Sunday, October 18, 2015

Featherweight Skill Series - The Ruffler, Part 1

Thank you for coming to my Featherweight Skill Series! There are thousands of us who love our little 221s but need or want a little more "know-how" on using them to their fullest potential. I hope my posts and videos will help you get more know-how and confidence in using your beautiful Featherweight. Enjoy the classes!

Class #9 - The Ruffler - Part 1

Class supply list:
Your fully threaded sewing machine with the Ruffler, several practice pieces of fabric: 4" x WOF (width of fabric) that have been hemmed, if desired. (See classes 5 & 7 for hemming instruction)

Let's get sewing!

One of my Singer sewing books gave this drawing, which names parts on the unit. I'll refer to these names throughout the Ruffler posts.

Installing the Ruffler isn't too difficult. The only thing that needs to be done differently is to place the fork arm around the needle screw so it's movement causes the Ruffler's gears to function.

The adjusting lever has numbers and a star on its plate. 
This determines how many pleats are sewn into the fabric. The star setting disengages the unit's function and produces no pleating in the stitches when selected.

Here are samples of some strips after changing the adjusting lever. My stitch length was set at 8.
The top strip was folded in half and has a pleat sewn in every stitch giving a full ruffle.
The middle strip has a pleat sewn in every 6th stitch. 
The bottom strip has a pleat sewn in every 12th stitch. 

All very nice effects! They can become more pleated with a shorter stitch length setting. A 10 or 12 would give a fuller ruffle than a stitch length of 6 or 8. 

The adjusting screw will change the pleat depth by increasing or lessening the push on the adjusting finger, which affects the ruffling blade. That was a mouthful!

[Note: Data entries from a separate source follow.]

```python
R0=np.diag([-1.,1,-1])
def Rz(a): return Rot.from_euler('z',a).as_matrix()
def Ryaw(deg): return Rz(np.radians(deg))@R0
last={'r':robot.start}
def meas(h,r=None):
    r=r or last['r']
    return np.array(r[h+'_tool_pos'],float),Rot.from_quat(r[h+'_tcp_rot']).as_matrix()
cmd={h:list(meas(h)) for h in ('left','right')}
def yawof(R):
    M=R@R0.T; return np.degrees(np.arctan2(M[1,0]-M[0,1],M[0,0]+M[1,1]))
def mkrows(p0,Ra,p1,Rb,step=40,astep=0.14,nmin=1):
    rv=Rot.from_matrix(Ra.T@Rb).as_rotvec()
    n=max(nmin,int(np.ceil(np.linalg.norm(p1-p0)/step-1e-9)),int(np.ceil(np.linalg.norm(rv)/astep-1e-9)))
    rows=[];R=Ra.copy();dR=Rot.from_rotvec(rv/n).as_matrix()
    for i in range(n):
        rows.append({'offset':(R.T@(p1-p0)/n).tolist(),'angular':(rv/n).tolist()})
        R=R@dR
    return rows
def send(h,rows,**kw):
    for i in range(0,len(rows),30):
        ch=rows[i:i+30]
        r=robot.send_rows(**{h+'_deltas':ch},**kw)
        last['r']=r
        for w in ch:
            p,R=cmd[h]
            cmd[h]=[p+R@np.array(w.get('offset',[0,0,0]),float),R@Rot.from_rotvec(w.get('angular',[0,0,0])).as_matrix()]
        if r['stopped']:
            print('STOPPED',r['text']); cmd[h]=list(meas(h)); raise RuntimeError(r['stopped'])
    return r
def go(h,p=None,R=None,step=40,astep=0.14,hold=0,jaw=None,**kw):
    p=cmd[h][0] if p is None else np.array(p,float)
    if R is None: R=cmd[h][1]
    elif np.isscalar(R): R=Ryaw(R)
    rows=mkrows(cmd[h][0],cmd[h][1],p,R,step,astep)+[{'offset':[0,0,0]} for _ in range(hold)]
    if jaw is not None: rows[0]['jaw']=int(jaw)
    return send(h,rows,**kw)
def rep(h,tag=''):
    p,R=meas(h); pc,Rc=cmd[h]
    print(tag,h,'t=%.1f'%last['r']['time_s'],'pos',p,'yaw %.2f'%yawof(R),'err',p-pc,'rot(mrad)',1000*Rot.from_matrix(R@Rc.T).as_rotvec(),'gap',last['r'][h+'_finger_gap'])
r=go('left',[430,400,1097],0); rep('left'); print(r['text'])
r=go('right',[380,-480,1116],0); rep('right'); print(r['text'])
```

When the screw is all the way down, your pleat will be folded under at its maximum depth. As you unscrew the screw, the pleat depth will lessen and the pleat effect is less full. 

The separator guide will help keep your fabric to be sewn in a straight line. As the blade pills the fabric in to pleat it, this gives you more control of the strip.

Here what it looks like from underneath when the strip is installed in the separator guide.

Here's a video showing how to use the Ruffler. 

There may be times when you don't want the fabric to pleat in a straight line. Remove the fabric from the guide to allow it to move freely. 

As you sew, you can steer the sewing along various areas on the strip.

Using this method, here's where I did this and got a shell type effect on my strip.


Homework: Take your fabric and sew ruffles on them!  Make a strip of each adjusting lever setting, changing the adjusting screw after a few inches of stitching. Try changing your stitch length on your machine to see what setting you like best. Feed the fabric through the separator guide and then out of the guide to stitch a shell effect.
Write on your samples and save them so you can recreate the settings for future projects.